Artigo

Tempos pandêmicos para secretas lições

Natalino Salgado Filho, Reitor da UFMA, titular da Academia Nacional de Medicina, de Letras do MA e da AMM

Atualizada em 11/10/2022 às 12h19

Margareth Dalcolmo, médica e pesquisadora da FioCruz, surpreendeu a todos nós, participantes do Simpósio sobre Pandemia e Literatura, ao revelar que a leitura de A Montanha Mágica foi sua inspiração para a escolha da especialidade à qual tem se dedicado há 40 anos: a Pneumologia.

Sendo um romance dos mais influentes do século XX, começou a ser escrito por Thomas Mann, antes da Primeira Grande Guerra, e foi interrompido pela tuberculose que sua esposa teve, tendo sido internada em um sanatório na Suíça. Estes dois eventos terão profundas consequências no enredo da obra, retomada em 1919. O romance contribuiu para Thomas Mann receber o Prêmio Nobel, em 1929. O sanatório representou a Europa da época com seus personagens e com as diversas encarnações culturais e ideológicas daquele momento.

Acerca da tuberculose, Dalcolmo discorreu sobre a variação de nomes com os quais a doença já foi denominada ao longo da história e fez menção à imensa lista de vítimas da tísica. No Brasil, dentro desse rol, está José de Anchieta, missionário na evangelização dos indígenas. Estão, também, além de uma infinidade de pessoas desconhecidas, intelectuais, poetas e escritores tais como Manoel Bandeira, Mário de Andrade, Ferreira Gullar, Martins Pena, Afonso Arinos, Álvares de Azevedo, Cruz e Souza, Euclides da Cunha, Casimiro de Abreu, Noel Rosa e Nelson Rodrigues.
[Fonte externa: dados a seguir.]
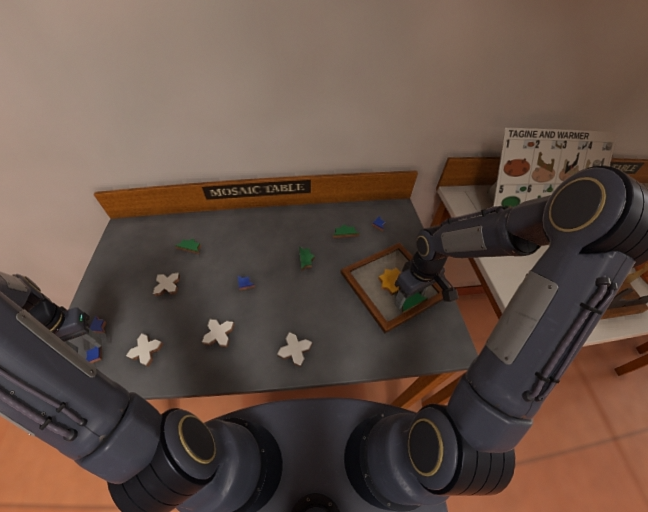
Mas é em Roland Barthes que a conferencista destaca pontos de intercessão com o personagem central de Mann, Castorp, em A Montanha Mágica.

Por um lado, para tratar uma tuberculose, Castorp, um jovem estudante de engenharia naval, atravessa sete anos no sanatório Berghof, em Davos, fato que irá mudar completamente sua vida. Esta radical mudança força-o a rever suas prioridades, a partir de outros temas que as regem, diante do tempo contado, porém indefinido. Curado, Castorp entra nas fileiras de soldados da guerra e se torna apenas um homem perdido entre milhares que guerreiam entre si. A individualidade é, aparentemente, perdida entre tantos outros que são meras armas. No dizer de Dalcolmo, é Hans Castorp “um personagem antiherói, anti-épico, pouco pathos, pouco ethos”.

Por outro lado, Dalcolmo aplica à experiência do personagem o vivido por Barthes: “deitado todo dia, dias e dias, conforme prescrito na norma sanatorial” e inscrito entre a “melancolia da amargura e o frenesi intelectual”, é exposto, nas palavras de Dalcolmo, a "experiências superponíveis da comunidade que a tuberculose cria: doença sem dor, incoerente, característica, sem odores e que não tem outros vestígios a não ser o tempo interminável e o tabu social do contágio."

Ao se propor a analisar o tempo na narrativa do escritor alemão Thomas Mann, Dalcolmo foi surpreendente e positiva na temática que ela escolheu para abordar a obra A Montanha Mágica, relacionando Pandemia e Literatura. Com um texto intitulado “Da peste branca e do tempo”, lembrou que as pestes acompanham o homem há milênios, citando o aviso divino no livro bíblico de Deuteronômio e referindo-se ao fato de ser a Covid-19 a primeira praga a receber o epíteto de digital.

Sim, Dalcomo captura de A Montanha Mágica o tempo explicado por Mann: “não aquele que marcam os relógios de estação, cujo ponteiro grande dá saltos bruscos”, mas “o tempo, à sua maneira silenciosa, imperceptível, secreta e, contudo, ativa, (...) continuando a trazer consigo transformações.”

O tempo das pestes coloca a vida diante da doença e da morte. Não tem início nem fim. É de pausa e isolamento, propício a rever o sentido das coisas e a decidir pelas reais necessidades. É este também o tempo que vivemos na pandemia do Coronavírus: um período apropriado para a reflexão sobre nossas capacidades e sobre quem somos. A ameaça à nossa vida pode funcionar como um gatilho que desperta em nós a busca por um significado maior da nossa existência. Que os sobreviventes continuem abrindo espaço para “a passagem secreta do tempo” que nos ensina a procurar a cura para outros males.